Farmers can benefit from research examining double cropping wheat and soybeans

Kenneth Gautreaux, Gould, Frances I., Blanchard, Tobie M.  |  11/9/2017 8:47:23 PM

After growing winter wheat, Louisiana farmers wishing to plant a second crop have few options. The most popular choice is soybeans, and an LSU AgCenter researcher is studying several factors that could help producers achieve higher yields or save money on their crop inputs.

Lisa Fultz, a soil microbiologist in the School of Plant, Environmental and Soil Sciences, is evaluating soybean maturity groups, examining irrigation management and determining benefits of supplemental fertilizer applications and the timing of the fertilization.

Ongoing since 2015, the project is conducted at three AgCenter sites — the Macon Ridge Research Station near Winnsboro, the Red River Research Station near Bossier City and the Dean Lee Research and Extension Center near Alexandria.

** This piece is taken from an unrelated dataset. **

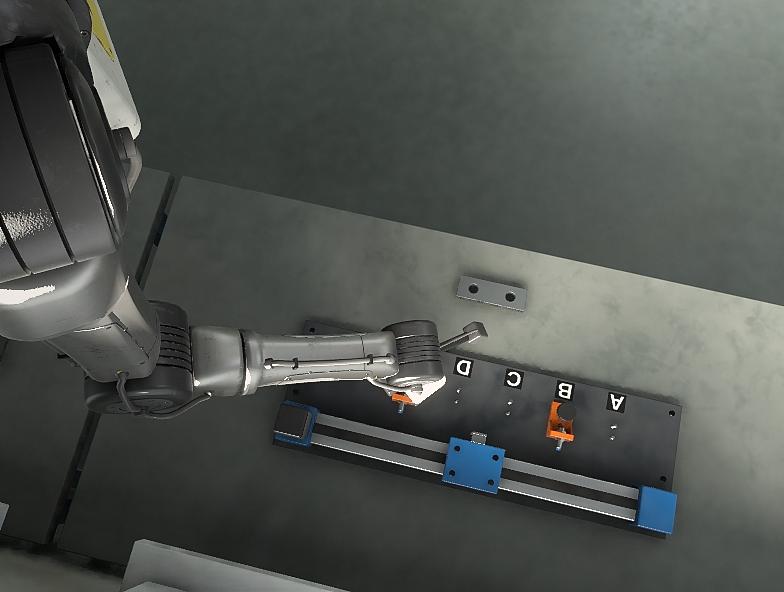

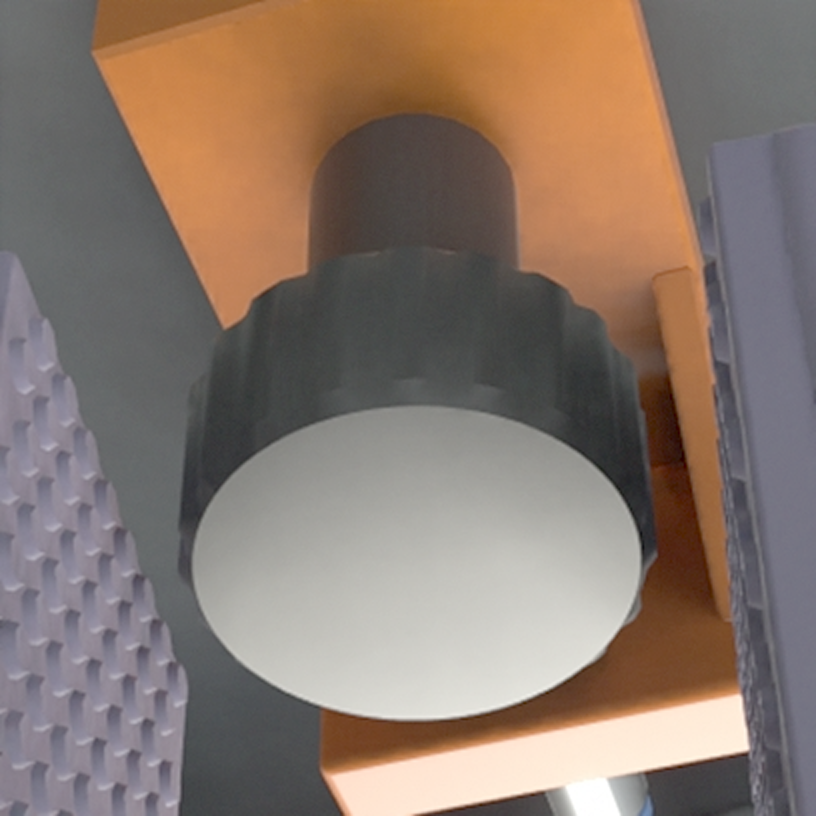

“The two main nutrients we are evaluating at are sulfur and potassium. The project is looking at both rates and timing of the potassium applications,” Fultz said.

One question growers have after harvesting wheat is how to manage the wheat residue in the field after harvest. One option is to simply leave the residue and plant soybeans behind it. Many growers choose to burn the residue and then plant soybeans.

Fultz says this project could provide growers the answer of how to specifically manage this residue in regard to working with soybeans in maturity Groups IV and V.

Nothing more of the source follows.